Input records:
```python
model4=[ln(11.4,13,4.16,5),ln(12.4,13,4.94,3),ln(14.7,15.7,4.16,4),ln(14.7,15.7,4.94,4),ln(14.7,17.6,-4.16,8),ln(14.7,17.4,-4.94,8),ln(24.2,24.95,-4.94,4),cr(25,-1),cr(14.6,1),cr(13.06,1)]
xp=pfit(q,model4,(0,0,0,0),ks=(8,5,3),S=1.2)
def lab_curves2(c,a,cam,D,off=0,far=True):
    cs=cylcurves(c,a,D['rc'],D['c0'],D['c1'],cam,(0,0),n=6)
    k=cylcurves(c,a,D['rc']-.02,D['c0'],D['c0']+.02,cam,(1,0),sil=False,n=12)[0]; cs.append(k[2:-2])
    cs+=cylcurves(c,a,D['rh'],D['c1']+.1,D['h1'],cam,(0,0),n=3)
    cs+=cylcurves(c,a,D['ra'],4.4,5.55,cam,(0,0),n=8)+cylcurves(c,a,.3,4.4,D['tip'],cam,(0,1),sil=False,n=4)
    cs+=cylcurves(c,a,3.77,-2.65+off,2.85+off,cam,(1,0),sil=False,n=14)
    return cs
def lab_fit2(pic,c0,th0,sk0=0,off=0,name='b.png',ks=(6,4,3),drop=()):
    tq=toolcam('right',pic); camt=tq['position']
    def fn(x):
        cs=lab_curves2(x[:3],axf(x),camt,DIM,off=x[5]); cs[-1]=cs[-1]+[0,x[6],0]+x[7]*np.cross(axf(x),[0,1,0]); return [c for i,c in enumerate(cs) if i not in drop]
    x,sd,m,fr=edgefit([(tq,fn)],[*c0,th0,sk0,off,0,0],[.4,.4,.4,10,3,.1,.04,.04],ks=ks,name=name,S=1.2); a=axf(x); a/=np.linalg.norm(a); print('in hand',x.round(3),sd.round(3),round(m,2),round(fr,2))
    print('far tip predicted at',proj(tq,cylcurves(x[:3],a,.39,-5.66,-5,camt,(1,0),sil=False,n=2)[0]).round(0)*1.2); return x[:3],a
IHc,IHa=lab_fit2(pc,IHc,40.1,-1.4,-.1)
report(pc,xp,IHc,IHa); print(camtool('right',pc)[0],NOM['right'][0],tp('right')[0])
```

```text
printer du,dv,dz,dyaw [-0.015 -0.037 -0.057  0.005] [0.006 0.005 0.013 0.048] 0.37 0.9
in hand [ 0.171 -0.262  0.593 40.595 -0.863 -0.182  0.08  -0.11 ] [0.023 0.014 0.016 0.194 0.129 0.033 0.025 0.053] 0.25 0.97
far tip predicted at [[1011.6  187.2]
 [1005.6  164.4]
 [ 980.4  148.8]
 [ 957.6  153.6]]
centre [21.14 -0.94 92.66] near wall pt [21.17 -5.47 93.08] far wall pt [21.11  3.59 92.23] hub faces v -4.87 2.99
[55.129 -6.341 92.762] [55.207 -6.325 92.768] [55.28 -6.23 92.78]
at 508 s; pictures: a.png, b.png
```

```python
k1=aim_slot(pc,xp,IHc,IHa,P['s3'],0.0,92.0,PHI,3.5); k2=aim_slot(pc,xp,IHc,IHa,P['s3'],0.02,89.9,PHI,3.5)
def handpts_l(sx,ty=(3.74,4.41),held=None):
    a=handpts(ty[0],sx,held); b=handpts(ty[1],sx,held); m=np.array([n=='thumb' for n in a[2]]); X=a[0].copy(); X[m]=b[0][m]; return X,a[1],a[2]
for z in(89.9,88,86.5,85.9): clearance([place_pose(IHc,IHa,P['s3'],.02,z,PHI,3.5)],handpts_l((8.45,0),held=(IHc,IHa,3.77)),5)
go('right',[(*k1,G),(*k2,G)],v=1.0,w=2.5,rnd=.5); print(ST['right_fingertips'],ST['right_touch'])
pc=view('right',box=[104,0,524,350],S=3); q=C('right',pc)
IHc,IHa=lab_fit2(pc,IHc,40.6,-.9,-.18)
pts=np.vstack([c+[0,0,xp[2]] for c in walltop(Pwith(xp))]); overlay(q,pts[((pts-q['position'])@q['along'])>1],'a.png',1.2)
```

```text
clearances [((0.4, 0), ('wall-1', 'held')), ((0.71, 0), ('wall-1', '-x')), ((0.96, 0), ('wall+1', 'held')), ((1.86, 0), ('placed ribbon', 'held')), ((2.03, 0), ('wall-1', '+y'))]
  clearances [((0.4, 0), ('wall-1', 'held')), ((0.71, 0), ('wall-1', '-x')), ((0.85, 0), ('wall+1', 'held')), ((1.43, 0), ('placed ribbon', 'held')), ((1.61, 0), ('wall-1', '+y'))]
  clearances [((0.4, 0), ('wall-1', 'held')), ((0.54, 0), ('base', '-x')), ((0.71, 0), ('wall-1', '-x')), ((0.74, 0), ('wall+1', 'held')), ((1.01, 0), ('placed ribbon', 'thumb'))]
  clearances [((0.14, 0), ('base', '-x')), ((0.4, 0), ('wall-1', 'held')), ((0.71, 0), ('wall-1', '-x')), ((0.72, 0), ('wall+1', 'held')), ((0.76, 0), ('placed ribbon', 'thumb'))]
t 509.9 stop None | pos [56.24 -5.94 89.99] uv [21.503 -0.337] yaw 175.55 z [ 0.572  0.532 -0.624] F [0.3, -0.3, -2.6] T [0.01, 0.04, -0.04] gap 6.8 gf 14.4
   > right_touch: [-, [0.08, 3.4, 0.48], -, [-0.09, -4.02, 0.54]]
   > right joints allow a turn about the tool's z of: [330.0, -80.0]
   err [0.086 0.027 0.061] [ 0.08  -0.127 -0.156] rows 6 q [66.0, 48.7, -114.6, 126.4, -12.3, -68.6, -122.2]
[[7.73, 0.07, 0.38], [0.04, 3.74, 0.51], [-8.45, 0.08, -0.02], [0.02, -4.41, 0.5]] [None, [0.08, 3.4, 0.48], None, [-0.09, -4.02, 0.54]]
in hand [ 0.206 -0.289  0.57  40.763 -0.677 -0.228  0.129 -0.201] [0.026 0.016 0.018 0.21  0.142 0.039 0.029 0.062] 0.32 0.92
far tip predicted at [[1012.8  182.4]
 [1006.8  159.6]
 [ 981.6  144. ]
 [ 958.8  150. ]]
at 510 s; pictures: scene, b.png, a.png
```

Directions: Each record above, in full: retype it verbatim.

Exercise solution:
```python
model4=[ln(11.4,13,4.16,5),ln(12.4,13,4.94,3),ln(14.7,15.7,4.16,4),ln(14.7,15.7,4.94,4),ln(14.7,17.6,-4.16,8),ln(14.7,17.4,-4.94,8),ln(24.2,24.95,-4.94,4),cr(25,-1),cr(14.6,1),cr(13.06,1)]
xp=pfit(q,model4,(0,0,0,0),ks=(8,5,3),S=1.2)
def lab_curves2(c,a,cam,D,off=0,far=True):
    cs=cylcurves(c,a,D['rc'],D['c0'],D['c1'],cam,(0,0),n=6)
    k=cylcurves(c,a,D['rc']-.02,D['c0'],D['c0']+.02,cam,(1,0),sil=False,n=12)[0]; cs.append(k[2:-2])
    cs+=cylcurves(c,a,D['rh'],D['c1']+.1,D['h1'],cam,(0,0),n=3)
    cs+=cylcurves(c,a,D['ra'],4.4,5.55,cam,(0,0),n=8)+cylcurves(c,a,.3,4.4,D['tip'],cam,(0,1),sil=False,n=4)
    cs+=cylcurves(c,a,3.77,-2.65+off,2.85+off,cam,(1,0),sil=False,n=14)
    return cs
def lab_fit2(pic,c0,th0,sk0=0,off=0,name='b.png',ks=(6,4,3),drop=()):
    tq=toolcam('right',pic); camt=tq['position']
    def fn(x):
        cs=lab_curves2(x[:3],axf(x),camt,DIM,off=x[5]); cs[-1]=cs[-1]+[0,x[6],0]+x[7]*np.cross(axf(x),[0,1,0]); return [c for i,c in enumerate(cs) if i not in drop]
    x,sd,m,fr=edgefit([(tq,fn)],[*c0,th0,sk0,off,0,0],[.4,.4,.4,10,3,.1,.04,.04],ks=ks,name=name,S=1.2); a=axf(x); a/=np.linalg.norm(a); print('in hand',x.round(3),sd.round(3),round(m,2),round(fr,2))
    print('far tip predicted at',proj(tq,cylcurves(x[:3],a,.39,-5.66,-5,camt,(1,0),sil=False,n=2)[0]).round(0)*1.2); return x[:3],a
IHc,IHa=lab_fit2(pc,IHc,40.1,-1.4,-.1)
report(pc,xp,IHc,IHa); print(camtool('right',pc)[0],NOM['right'][0],tp('right')[0])
```

```text
printer du,dv,dz,dyaw [-0.015 -0.037 -0.057  0.005] [0.006 0.005 0.013 0.048] 0.37 0.9
in hand [ 0.171 -0.262  0.593 40.595 -0.863 -0.182  0.08  -0.11 ] [0.023 0.014 0.016 0.194 0.129 0.033 0.025 0.053] 0.25 0.97
far tip predicted at [[1011.6  187.2]
 [1005.6  164.4]
 [ 980.4  148.8]
 [ 957.6  153.6]]
centre [21.14 -0.94 92.66] near wall pt [21.17 -5.47 93.08] far wall pt [21.11  3.59 92.23] hub faces v -4.87 2.99
[55.129 -6.341 92.762] [55.207 -6.325 92.768] [55.28 -6.23 92.78]
at 508 s; pictures: a.png, b.png
```

```python
k1=aim_slot(pc,xp,IHc,IHa,P['s3'],0.0,92.0,PHI,3.5); k2=aim_slot(pc,xp,IHc,IHa,P['s3'],0.02,89.9,PHI,3.5)
def handpts_l(sx,ty=(3.74,4.41),held=None):
    a=handpts(ty[0],sx,held); b=handpts(ty[1],sx,held); m=np.array([n=='thumb' for n in a[2]]); X=a[0].copy(); X[m]=b[0][m]; return X,a[1],a[2]
for z in(89.9,88,86.5,85.9): clearance([place_pose(IHc,IHa,P['s3'],.02,z,PHI,3.5)],handpts_l((8.45,0),held=(IHc,IHa,3.77)),5)
go('right',[(*k1,G),(*k2,G)],v=1.0,w=2.5,rnd=.5); print(ST['right_fingertips'],ST['right_touch'])
pc=view('right',box=[104,0,524,350],S=3); q=C('right',pc)
IHc,IHa=lab_fit2(pc,IHc,40.6,-.9,-.18)
pts=np.vstack([c+[0,0,xp[2]] for c in walltop(Pwith(xp))]); overlay(q,pts[((pts-q['position'])@q['along'])>1],'a.png',1.2)
```

```text
clearances [((0.4, 0), ('wall-1', 'held')), ((0.71, 0), ('wall-1', '-x')), ((0.96, 0), ('wall+1', 'held')), ((1.86, 0), ('placed ribbon', 'held')), ((2.03, 0), ('wall-1', '+y'))]
  clearances [((0.4, 0), ('wall-1', 'held')), ((0.71, 0), ('wall-1', '-x')), ((0.85, 0), ('wall+1', 'held')), ((1.43, 0), ('placed ribbon', 'held')), ((1.61, 0), ('wall-1', '+y'))]
  clearances [((0.4, 0), ('wall-1', 'held')), ((0.54, 0), ('base', '-x')), ((0.71, 0), ('wall-1', '-x')), ((0.74, 0), ('wall+1', 'held')), ((1.01, 0), ('placed ribbon', 'thumb'))]
  clearances [((0.14, 0), ('base', '-x')), ((0.4, 0), ('wall-1', 'held')), ((0.71, 0), ('wall-1', '-x')), ((0.72, 0), ('wall+1', 'held')), ((0.76, 0), ('placed ribbon', 'thumb'))]
t 509.9 stop None | pos [56.24 -5.94 89.99] uv [21.503 -0.337] yaw 175.55 z [ 0.572  0.532 -0.624] F [0.3, -0.3, -2.6] T [0.01, 0.04, -0.04] gap 6.8 gf 14.4
   > right_touch: [-, [0.08, 3.4, 0.48], -, [-0.09, -4.02, 0.54]]
   > right joints allow a turn about the tool's z of: [330.0, -80.0]
   err [0.086 0.027 0.061] [ 0.08  -0.127 -0.156] rows 6 q [66.0, 48.7, -114.6, 126.4, -12.3, -68.6, -122.2]
[[7.73, 0.07, 0.38], [0.04, 3.74, 0.51], [-8.45, 0.08, -0.02], [0.02, -4.41, 0.5]] [None, [0.08, 3.4, 0.48], None, [-0.09, -4.02, 0.54]]
in hand [ 0.206 -0.289  0.57  40.763 -0.677 -0.228  0.129 -0.201] [0.026 0.016 0.018 0.21  0.142 0.039 0.029 0.062] 0.32 0.92
far tip predicted at [[1012.8  182.4]
 [1006.8  159.6]
 [ 981.6  144. ]
 [ 958.8  150. ]]
at 510 s; pictures: scene, b.png, a.png
```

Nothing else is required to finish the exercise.